The doctor came past him. ‘They were spotted when they were almost on target, but it gave away the critical last thirty seconds. It’s what it depends on – success, failure. I think, Lukas, it’s neither… I hope to save them.’

He didn’t look into the faces of the two men, just glanced and saw the long, wispy beards and hair, the blood of bullet wounds on filthy clothing, and the grimaces because they were in shock and the morphine had not yet taken effect. Three men now emerged from the Huey and they were helped down, then led away bent low from the spinning rotors. They looked weak and near to collapse. He did the equation.
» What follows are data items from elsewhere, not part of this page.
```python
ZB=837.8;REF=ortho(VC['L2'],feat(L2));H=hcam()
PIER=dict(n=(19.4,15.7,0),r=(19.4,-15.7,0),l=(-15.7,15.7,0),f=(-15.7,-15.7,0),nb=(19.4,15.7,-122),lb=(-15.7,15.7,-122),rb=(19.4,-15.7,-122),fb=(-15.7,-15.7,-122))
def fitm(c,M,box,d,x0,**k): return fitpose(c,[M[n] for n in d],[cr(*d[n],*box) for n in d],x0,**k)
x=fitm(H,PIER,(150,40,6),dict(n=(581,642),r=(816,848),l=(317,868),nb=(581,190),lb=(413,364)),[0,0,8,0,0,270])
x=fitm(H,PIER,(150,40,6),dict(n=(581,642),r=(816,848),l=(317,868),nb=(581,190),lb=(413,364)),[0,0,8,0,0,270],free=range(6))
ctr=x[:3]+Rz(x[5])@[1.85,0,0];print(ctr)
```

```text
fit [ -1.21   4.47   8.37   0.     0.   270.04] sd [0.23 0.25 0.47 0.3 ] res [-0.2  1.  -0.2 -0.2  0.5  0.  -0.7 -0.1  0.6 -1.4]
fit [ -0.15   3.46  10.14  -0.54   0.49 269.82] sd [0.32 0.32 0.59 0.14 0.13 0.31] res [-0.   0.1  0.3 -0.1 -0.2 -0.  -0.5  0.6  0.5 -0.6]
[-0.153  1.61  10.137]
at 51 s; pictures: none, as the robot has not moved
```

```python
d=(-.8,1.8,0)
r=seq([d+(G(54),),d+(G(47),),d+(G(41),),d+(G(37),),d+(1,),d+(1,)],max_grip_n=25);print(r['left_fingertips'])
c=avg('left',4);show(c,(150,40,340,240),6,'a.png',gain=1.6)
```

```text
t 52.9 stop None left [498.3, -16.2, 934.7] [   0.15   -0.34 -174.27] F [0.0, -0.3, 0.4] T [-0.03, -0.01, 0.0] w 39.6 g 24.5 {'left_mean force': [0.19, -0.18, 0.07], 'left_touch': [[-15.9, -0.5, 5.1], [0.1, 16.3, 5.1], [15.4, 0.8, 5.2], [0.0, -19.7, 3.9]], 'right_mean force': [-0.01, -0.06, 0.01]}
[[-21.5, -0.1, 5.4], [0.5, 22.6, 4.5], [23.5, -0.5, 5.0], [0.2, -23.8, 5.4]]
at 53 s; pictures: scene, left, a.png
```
Intelligence had reported six hostages – a French tourist who was an irresponsible idiot, a Canadian water-purification-plant engineer whose light aircraft had come down three years earlier, a judge who had been kidnapped eighteen months back, two local politicians who had been snatched four and a half years ago, and a missionary who was said to have Peruvian papers. One dead, two wounded, three unharmed was a good return.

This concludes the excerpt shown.